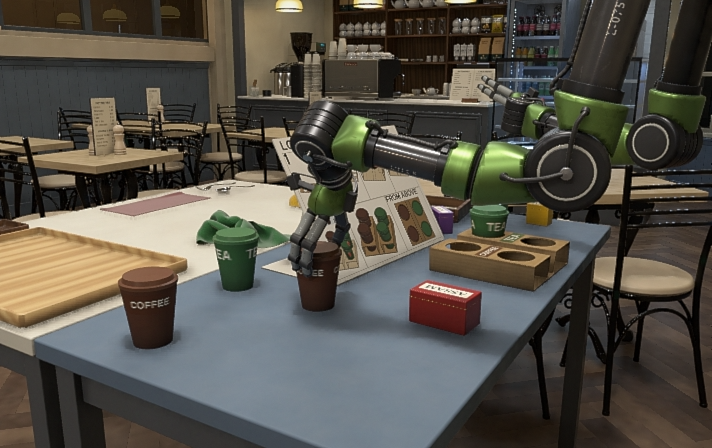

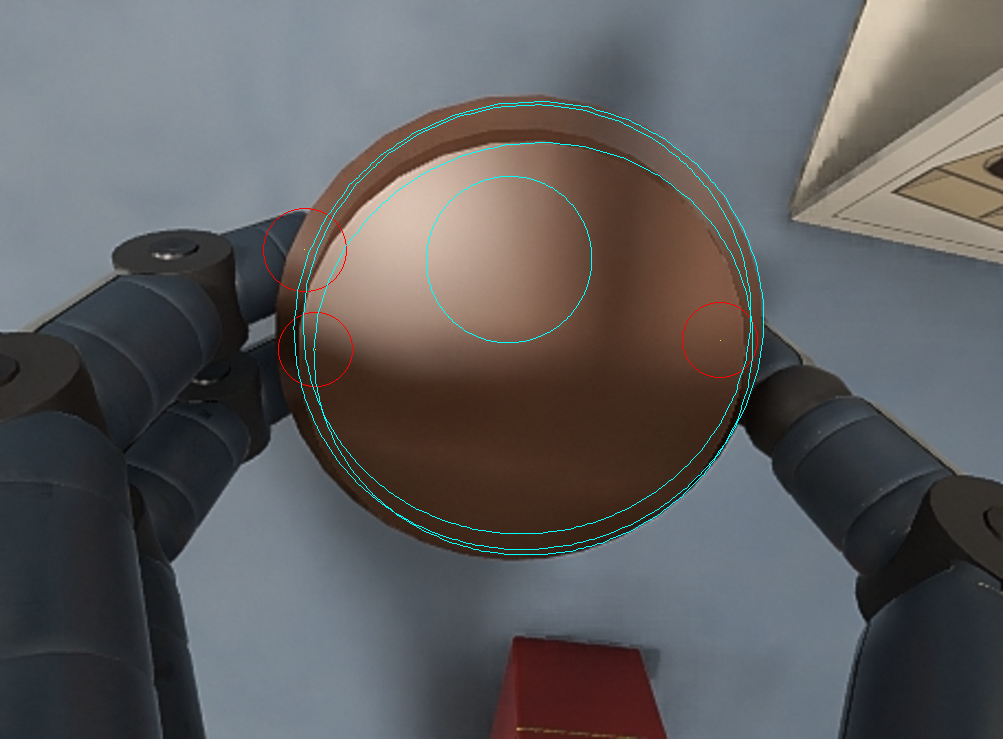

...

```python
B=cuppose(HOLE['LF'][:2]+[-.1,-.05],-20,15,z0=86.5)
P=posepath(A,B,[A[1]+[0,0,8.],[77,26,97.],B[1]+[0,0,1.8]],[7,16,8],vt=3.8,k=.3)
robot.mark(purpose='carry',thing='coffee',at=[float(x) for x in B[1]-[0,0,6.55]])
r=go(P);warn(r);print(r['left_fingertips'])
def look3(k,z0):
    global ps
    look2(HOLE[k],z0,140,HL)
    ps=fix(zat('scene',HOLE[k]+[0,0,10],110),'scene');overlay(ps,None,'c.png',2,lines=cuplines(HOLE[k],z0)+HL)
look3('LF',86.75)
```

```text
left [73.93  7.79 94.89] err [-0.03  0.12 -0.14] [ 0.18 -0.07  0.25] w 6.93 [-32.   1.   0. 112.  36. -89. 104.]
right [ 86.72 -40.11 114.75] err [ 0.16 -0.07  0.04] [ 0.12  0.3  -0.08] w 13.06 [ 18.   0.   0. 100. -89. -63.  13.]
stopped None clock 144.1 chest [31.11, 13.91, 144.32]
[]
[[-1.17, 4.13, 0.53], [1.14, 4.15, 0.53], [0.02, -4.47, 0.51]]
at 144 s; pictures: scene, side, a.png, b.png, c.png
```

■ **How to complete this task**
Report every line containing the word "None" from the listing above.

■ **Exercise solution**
    ps=fix(zat('scene',HOLE[k]+[0,0,10],110),'scene');overlay(ps,None,'c.png',2,lines=cuplines(HOLE[k],z0)+HL)
stopped None clock 144.1 chest [31.11, 13.91, 144.32]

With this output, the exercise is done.